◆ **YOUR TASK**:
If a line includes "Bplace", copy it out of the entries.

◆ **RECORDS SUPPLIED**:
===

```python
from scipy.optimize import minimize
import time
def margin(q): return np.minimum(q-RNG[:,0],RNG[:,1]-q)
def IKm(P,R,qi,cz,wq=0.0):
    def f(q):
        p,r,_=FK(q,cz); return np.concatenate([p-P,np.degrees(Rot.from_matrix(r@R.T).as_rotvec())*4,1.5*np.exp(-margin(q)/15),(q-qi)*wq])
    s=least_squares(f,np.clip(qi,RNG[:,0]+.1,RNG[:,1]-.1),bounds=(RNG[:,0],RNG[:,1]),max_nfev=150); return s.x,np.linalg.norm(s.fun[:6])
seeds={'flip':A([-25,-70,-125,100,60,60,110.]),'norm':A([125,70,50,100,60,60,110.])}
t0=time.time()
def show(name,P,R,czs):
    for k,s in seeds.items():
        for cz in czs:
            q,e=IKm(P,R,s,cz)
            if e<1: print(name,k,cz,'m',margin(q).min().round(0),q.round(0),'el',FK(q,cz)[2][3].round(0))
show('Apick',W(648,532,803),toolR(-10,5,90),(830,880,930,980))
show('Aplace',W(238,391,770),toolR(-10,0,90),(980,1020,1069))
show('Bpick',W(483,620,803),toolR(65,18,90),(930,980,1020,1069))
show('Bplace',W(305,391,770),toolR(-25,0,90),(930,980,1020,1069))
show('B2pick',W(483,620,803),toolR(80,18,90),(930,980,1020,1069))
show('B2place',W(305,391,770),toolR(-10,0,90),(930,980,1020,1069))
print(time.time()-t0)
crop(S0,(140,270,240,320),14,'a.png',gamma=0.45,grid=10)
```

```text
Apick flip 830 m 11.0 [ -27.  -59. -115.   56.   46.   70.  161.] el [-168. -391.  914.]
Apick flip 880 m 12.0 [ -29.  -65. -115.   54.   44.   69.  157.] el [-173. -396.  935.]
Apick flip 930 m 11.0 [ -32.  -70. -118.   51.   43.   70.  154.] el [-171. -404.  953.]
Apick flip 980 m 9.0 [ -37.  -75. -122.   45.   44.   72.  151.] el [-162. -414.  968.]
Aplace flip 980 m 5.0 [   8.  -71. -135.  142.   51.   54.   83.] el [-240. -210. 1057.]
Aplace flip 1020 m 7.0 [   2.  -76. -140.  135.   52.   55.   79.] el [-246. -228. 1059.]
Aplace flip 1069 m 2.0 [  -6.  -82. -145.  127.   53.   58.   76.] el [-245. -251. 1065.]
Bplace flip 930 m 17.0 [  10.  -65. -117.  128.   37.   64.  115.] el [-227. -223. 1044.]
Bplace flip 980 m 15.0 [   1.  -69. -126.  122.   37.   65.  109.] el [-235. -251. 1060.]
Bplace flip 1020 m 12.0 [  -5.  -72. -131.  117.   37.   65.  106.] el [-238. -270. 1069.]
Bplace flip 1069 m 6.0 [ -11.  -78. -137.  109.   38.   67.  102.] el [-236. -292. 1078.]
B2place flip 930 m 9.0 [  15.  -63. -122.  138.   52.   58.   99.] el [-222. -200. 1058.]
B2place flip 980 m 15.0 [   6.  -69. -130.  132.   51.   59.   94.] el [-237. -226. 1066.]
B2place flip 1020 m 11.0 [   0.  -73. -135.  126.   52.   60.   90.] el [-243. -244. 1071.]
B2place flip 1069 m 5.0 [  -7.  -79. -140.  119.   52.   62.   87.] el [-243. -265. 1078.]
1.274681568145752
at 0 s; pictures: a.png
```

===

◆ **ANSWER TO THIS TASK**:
show('Bplace',W(305,391,770),toolR(-25,0,90),(930,980,1020,1069))
Bplace flip 930 m 17.0 [  10.  -65. -117.  128.   37.   64.  115.] el [-227. -223. 1044.]
Bplace flip 980 m 15.0 [   1.  -69. -126.  122.   37.   65.  109.] el [-235. -251. 1060.]
Bplace flip 1020 m 12.0 [  -5.  -72. -131.  117.   37.   65.  106.] el [-238. -270. 1069.]
Bplace flip 1069 m 6.0 [ -11.  -78. -137.  109.   38.   67.  102.] el [-236. -292. 1078.]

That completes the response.